How to include human actions in Earth System Science Modelling?

Prof. Dr. Lúbia Vinhas

OGC® Sensor Web Enablement. The OGC consortium provides an interoperability framework for Web-based access and control of sensors and sensor data. I will present a general view of this framework and a survey of projects using it, so the participants have a view about the technological aspects related do sensor data use. I expect to help the participants to have a critical view about this framework.

Prof. Dr. Antonio Miguel Vieira Monteiro

Participative GIS; Spatial Modeling in Urban Inequalities and Public Health issues.

Prof. Dr. Silvana Amaral Kampel

Environmental Modeling. The Environmental modeling of the Amazonian -GEOMA is a cooperative network of researches whose objective is to develop models to evaluate and foresee sustainability scenarios for the Amazonian area. It was created to overcome the dimension of the environmental problems in the Amazon and the spread out of the scientific knowledge among different research institutes. We are focused on understand the challenges, barriers and goals facing by the GEOMA research team in the modeling processes of the biodiversity and processes of forest conversion associated to the human processes of land occupation. As examples of GEOMA first results we can present an initial database at regional scale, including high-resolution remote sensing imagery, and some valuable models and prospective scenarios of deforestation. However, to understand the biodiversity patterns and the human processes, in order to contribute to the sustainable planning for the region, it is necessary to increase the environmental and geospatial data available. Fieldwork campaigns and data exchange efforts are essential for the ability in providing reliable and consistent information for the scientific community and the police makers.

Prof. Dr. Maria Isabel Sobral Escada

Amazonia LUCC patterns and process. The first results achieved through an interdisciplinary and multi-institutional effort conduct by the Geoma Network, aiming to advance in the comprehension of the new frontiers in the South of the Pará State, in the Amazonian region, examined the new patterns of deforestation and the underlying processes that are generating them. Our objective is to product information aiding to draw responsible public policies considering not only one dimension of the problem like roads infra-structure, as usual. Based on the analysis presented here we pointed out that only an integrated solution, that considers the main actors and the organization of economical processes in the productive chains over the region, would be capable to minimize the effects of deforestation and would drive an integrated development policy to the region bringing benefits to forest conservation and the local population.

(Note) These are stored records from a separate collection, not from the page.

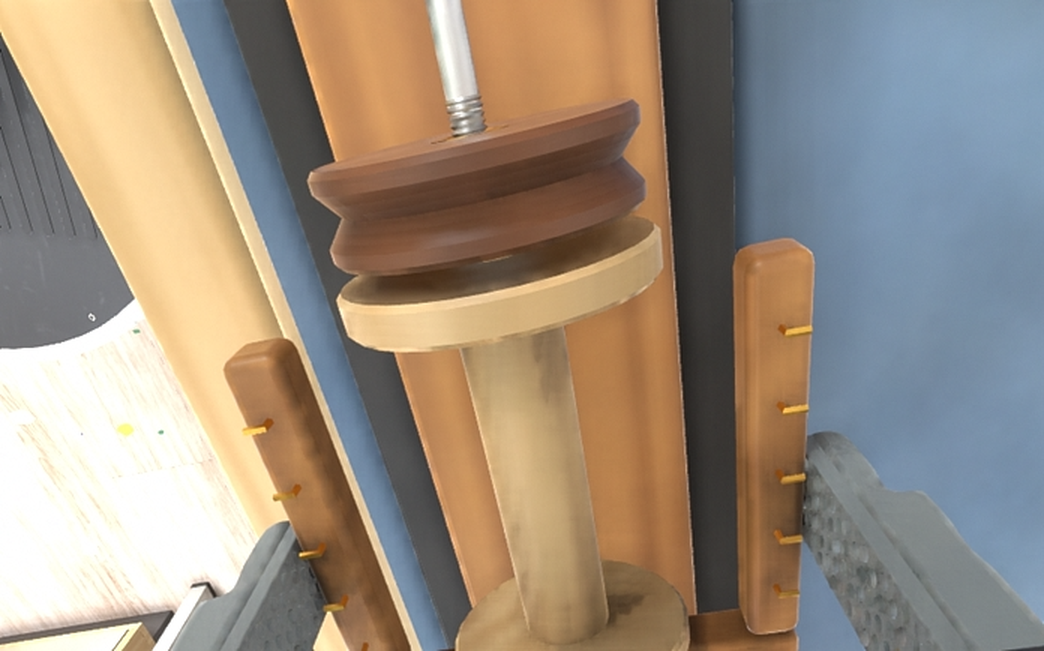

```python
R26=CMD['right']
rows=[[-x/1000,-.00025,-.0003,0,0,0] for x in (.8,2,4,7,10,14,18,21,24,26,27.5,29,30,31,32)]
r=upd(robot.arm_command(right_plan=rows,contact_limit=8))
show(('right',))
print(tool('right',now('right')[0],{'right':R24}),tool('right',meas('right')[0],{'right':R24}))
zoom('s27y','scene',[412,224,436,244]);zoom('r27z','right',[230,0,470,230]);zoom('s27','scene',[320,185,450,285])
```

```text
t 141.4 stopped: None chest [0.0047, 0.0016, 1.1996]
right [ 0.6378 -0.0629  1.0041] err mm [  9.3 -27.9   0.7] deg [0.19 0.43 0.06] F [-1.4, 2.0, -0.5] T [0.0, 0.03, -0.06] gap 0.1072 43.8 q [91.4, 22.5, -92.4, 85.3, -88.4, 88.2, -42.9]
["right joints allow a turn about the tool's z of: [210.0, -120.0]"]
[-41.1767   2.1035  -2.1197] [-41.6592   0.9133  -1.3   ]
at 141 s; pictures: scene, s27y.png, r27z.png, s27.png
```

Prof. Dr. Laercio Namikawa

SISMADEN. SISMADEN provides technological infrastructure to develop operational systems to manage alerts of environmental risks. The platform is an Open Source Computational System based on service oriented architecture. SISMADEN main services are: data gathering and formatting; analysis by comparison with risk layers or by executing models; risk model edition for alerts; and alert handling and management. The first version of SISMADEN targets environmental risks related to hidrometeorological information from forecasts and sensors. Sensors include Data Collection Platforms (DCPs) and Meteorological Satellite images. Main research questions are the validation of input from DCPs and images based on the the behavior of hidrometeorological processes, and the definition of aggregation functions and influence region for each available information based on the particular environmental risk.

Prof. Dr. Tiago Carneiro

TerraME. TerraME is a software platform towards spatially-explicit dynamical modeling which is based on the Cellular Automata (nested-CA) and Agent theories. It links cell spaces to spatial databases managed for Geographic Information Systems (SIG) allowing realistic environmental model development. I will present the TerraME models for scale, space, time and behavior representation. I will compare TerraME to other software platforms and discuss deeply the TerraME high level programming language form environmental model description. Different environmental models developed in TerraME will be shown: hydrological models, land use and cover change models, forest dynamic models and fire propagation models.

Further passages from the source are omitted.